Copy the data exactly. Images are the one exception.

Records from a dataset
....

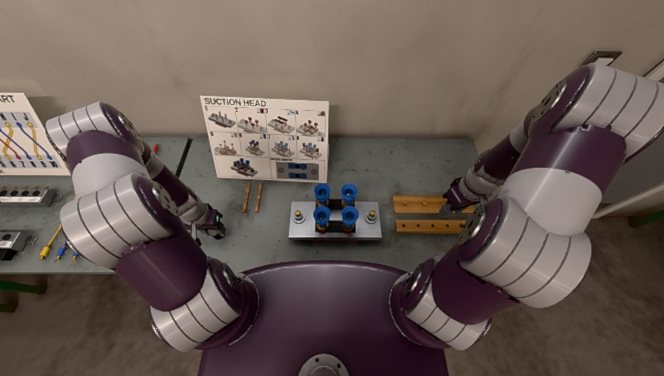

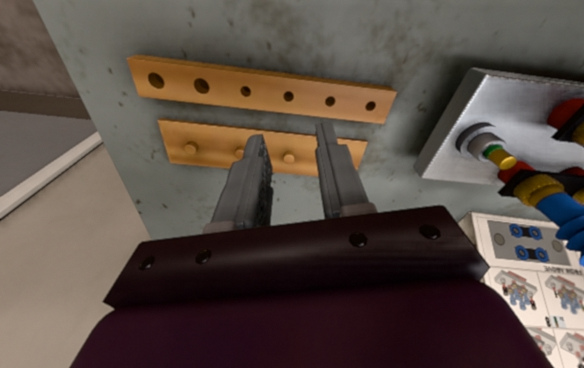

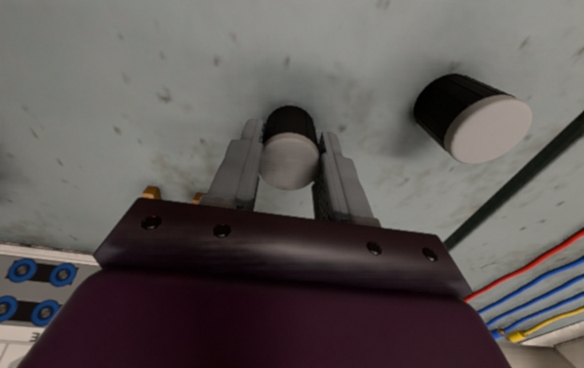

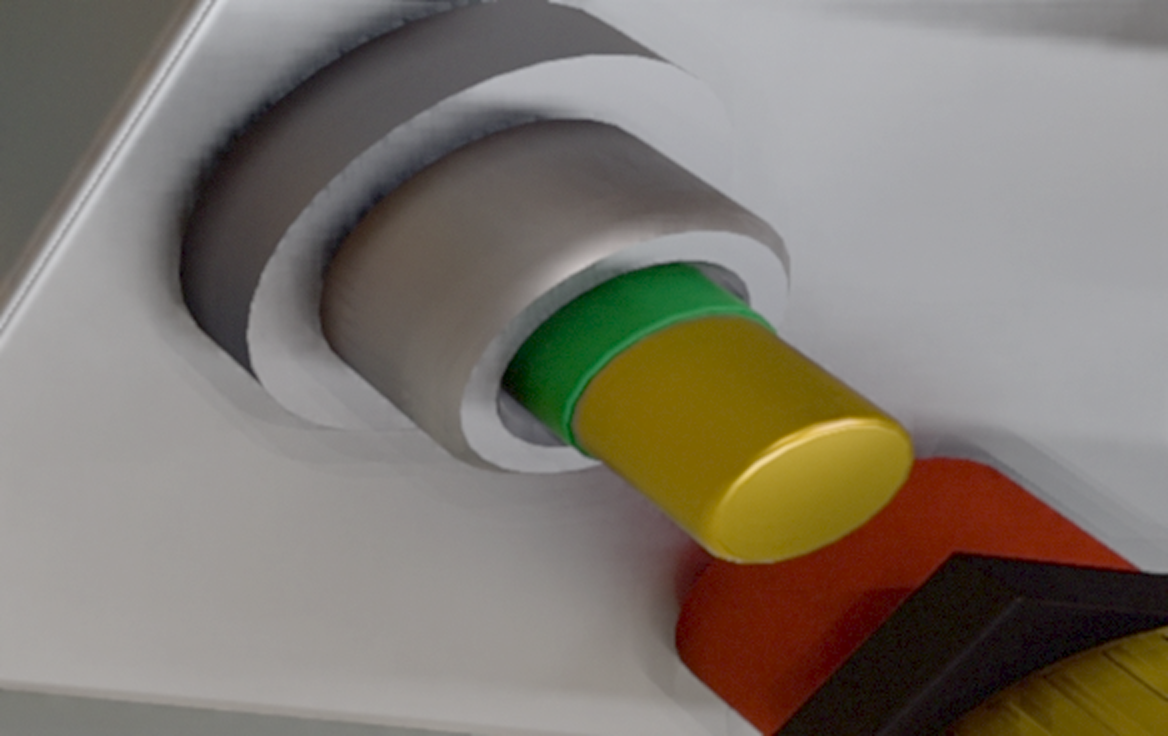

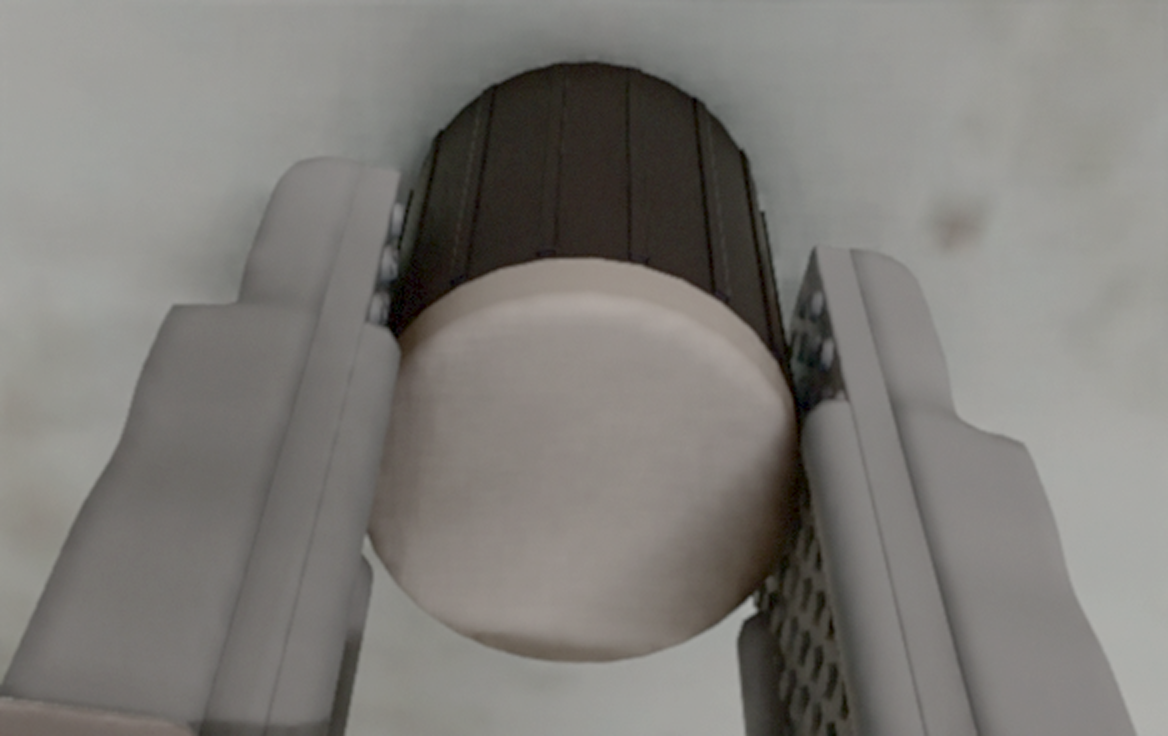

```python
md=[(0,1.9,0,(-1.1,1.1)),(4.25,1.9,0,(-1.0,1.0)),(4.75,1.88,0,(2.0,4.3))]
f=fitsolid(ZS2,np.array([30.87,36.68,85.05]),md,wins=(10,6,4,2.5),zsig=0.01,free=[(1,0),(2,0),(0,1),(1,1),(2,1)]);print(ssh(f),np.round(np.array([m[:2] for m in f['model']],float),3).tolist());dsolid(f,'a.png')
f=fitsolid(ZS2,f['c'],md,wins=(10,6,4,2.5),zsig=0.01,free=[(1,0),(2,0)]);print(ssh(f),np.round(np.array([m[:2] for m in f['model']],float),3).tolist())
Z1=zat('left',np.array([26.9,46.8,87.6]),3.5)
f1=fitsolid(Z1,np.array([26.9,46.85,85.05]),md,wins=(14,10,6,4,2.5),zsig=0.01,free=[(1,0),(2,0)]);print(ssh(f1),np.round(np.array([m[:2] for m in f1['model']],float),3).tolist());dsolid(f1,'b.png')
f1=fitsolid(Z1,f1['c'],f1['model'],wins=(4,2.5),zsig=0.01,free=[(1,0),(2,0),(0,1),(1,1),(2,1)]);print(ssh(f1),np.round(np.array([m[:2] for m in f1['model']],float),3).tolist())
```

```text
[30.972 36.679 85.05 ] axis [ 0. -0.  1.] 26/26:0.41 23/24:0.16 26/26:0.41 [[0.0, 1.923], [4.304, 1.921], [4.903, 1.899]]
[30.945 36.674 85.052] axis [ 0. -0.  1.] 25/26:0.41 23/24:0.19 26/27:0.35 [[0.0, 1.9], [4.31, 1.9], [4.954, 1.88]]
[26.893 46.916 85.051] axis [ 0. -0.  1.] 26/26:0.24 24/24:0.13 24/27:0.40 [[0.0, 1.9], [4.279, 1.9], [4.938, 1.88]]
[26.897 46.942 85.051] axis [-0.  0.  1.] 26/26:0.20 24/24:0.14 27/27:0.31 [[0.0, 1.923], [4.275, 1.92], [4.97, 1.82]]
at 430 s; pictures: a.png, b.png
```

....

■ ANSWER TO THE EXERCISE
```python
md=[(0,1.9,0,(-1.1,1.1)),(4.25,1.9,0,(-1.0,1.0)),(4.75,1.88,0,(2.0,4.3))]
f=fitsolid(ZS2,np.array([30.87,36.68,85.05]),md,wins=(10,6,4,2.5),zsig=0.01,free=[(1,0),(2,0),(0,1),(1,1),(2,1)]);print(ssh(f),np.round(np.array([m[:2] for m in f['model']],float),3).tolist());dsolid(f,'a.png')
f=fitsolid(ZS2,f['c'],md,wins=(10,6,4,2.5),zsig=0.01,free=[(1,0),(2,0)]);print(ssh(f),np.round(np.array([m[:2] for m in f['model']],float),3).tolist())
Z1=zat('left',np.array([26.9,46.8,87.6]),3.5)
f1=fitsolid(Z1,np.array([26.9,46.85,85.05]),md,wins=(14,10,6,4,2.5),zsig=0.01,free=[(1,0),(2,0)]);print(ssh(f1),np.round(np.array([m[:2] for m in f1['model']],float),3).tolist());dsolid(f1,'b.png')
f1=fitsolid(Z1,f1['c'],f1['model'],wins=(4,2.5),zsig=0.01,free=[(1,0),(2,0),(0,1),(1,1),(2,1)]);print(ssh(f1),np.round(np.array([m[:2] for m in f1['model']],float),3).tolist())
```

```text
[30.972 36.679 85.05 ] axis [ 0. -0.  1.] 26/26:0.41 23/24:0.16 26/26:0.41 [[0.0, 1.923], [4.304, 1.921], [4.903, 1.899]]
[30.945 36.674 85.052] axis [ 0. -0.  1.] 25/26:0.41 23/24:0.19 26/27:0.35 [[0.0, 1.9], [4.31, 1.9], [4.954, 1.88]]
[26.893 46.916 85.051] axis [ 0. -0.  1.] 26/26:0.24 24/24:0.13 24/27:0.40 [[0.0, 1.9], [4.279, 1.9], [4.938, 1.88]]
[26.897 46.942 85.051] axis [-0.  0.  1.] 26/26:0.20 24/24:0.14 27/27:0.31 [[0.0, 1.923], [4.275, 1.92], [4.97, 1.82]]
at 430 s; pictures: a.png, b.png
```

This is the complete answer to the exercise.